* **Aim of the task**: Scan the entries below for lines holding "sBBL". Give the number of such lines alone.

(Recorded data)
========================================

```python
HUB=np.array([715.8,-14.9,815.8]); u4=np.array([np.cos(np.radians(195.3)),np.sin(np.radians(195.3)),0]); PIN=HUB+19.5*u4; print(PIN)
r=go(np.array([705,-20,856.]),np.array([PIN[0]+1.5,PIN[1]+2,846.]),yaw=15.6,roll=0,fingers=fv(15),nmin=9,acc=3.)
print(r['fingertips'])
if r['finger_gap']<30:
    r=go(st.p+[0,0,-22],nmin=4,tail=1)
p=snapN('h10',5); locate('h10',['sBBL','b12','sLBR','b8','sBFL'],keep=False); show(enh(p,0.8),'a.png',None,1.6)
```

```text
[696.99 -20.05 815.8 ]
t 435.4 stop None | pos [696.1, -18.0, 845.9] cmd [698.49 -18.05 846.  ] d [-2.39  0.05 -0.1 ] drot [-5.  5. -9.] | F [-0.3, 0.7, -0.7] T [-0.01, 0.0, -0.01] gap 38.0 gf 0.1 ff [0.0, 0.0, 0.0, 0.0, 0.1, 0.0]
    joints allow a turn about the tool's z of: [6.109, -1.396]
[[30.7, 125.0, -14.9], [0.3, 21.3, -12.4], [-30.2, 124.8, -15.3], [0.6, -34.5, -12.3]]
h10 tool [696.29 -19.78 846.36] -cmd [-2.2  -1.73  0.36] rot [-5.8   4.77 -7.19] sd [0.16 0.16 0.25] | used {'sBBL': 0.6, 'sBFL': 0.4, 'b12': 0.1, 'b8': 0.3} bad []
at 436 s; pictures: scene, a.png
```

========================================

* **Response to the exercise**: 2